StringGen provides a class that functions as a generator to churn out incremental strings for usage with a bruteforcer. It's very simple nature and strong re-usability makes it ideal for situations when you are designing an application for bruteforcing an algorithm. It also comes with the ability to dump it's state and then reload at a latter time, allowing your application to terminate and then pick back up at the same place the generator was before. There is also the option to use one of the many pre-provided character sets, or design your own for an added flexibility.

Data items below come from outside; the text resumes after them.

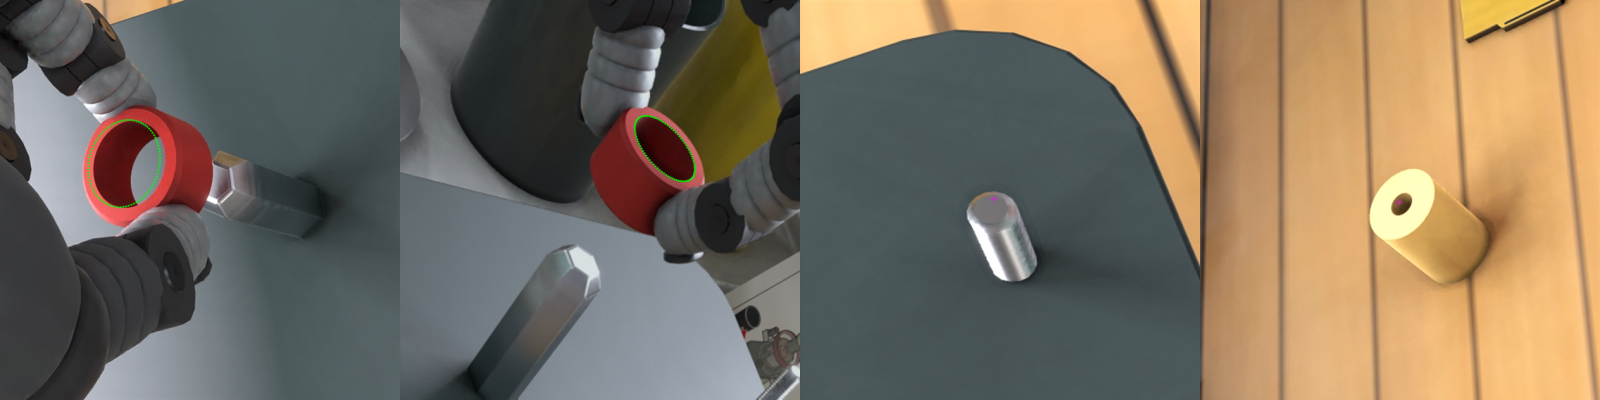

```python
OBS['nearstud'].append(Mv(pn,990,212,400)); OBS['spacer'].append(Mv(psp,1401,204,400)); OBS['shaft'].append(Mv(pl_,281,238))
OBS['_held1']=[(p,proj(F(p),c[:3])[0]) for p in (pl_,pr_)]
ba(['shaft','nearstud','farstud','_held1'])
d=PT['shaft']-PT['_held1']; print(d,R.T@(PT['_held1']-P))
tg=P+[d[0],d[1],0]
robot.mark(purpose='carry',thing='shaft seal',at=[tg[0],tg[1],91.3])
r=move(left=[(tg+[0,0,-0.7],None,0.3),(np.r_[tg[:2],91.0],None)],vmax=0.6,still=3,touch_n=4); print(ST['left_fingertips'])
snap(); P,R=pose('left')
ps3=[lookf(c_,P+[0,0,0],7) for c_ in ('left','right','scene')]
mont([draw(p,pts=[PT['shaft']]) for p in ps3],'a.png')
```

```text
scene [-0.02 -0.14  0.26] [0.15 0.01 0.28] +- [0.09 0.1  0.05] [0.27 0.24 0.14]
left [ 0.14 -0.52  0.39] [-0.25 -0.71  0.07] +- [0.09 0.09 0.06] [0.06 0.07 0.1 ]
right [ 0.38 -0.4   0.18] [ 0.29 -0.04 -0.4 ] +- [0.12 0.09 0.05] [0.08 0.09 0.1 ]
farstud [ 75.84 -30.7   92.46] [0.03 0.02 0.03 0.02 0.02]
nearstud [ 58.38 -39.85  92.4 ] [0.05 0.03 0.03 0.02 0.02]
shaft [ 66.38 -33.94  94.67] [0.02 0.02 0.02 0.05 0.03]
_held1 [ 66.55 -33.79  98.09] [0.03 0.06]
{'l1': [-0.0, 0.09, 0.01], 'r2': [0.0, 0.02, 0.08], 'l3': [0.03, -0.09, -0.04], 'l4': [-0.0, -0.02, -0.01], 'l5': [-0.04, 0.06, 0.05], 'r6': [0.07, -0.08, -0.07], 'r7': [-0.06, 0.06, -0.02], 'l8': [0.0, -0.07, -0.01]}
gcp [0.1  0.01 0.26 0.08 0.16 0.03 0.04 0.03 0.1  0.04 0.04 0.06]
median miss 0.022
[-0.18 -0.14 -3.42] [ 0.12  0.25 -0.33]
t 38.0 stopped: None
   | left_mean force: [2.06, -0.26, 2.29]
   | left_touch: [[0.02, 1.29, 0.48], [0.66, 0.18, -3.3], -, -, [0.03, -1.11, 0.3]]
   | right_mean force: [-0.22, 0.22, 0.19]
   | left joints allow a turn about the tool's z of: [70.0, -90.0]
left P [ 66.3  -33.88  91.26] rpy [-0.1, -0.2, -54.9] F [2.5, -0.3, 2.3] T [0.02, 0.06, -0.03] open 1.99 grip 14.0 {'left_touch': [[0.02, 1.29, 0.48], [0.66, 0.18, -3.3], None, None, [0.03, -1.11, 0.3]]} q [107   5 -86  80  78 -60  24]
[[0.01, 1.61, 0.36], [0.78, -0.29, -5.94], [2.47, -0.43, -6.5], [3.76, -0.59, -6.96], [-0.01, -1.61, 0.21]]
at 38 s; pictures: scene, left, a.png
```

I found StringGen's easy-to-use style is what makes it a very useful aid for developing bruteforcers. All you do is call next() on the string_gen.generator class and the next incrementation will be returned. Calling it repeated times will increment it further. Here's an example:
>>> import string_gen >>> gen = string_gen.generator() >>> gen.next() 'a' >>> gen.next() 'b' >>> gen.next() 'c' >>> gen.skip(1234567) # Skip ahead a bit >>> gen.next() 'aT$&' >>> gen.next() 'aT$*' >>> gen.next() 'aT$(' >>> gen.next() 'aT$)' >>> gen.make(20) # Return 20 new incrementations ['aT$-', 'aT$=', 'aT$_', 'aT$+', 'aT$[', 'aT$]', 'aT${', 'aT$}', 'aT$', 'aT$|', 'aT$;', 'aT$:', "aT$'", 'aT$"', 'aT$,', 'aT$.', 'aT$<', 'aT$>', 'aT$/', 'aT$?'] >>>
There is also documentation avaliable in the python interpreter's help() function. Just import StringGen and call help() on it from IDLE, or the python console.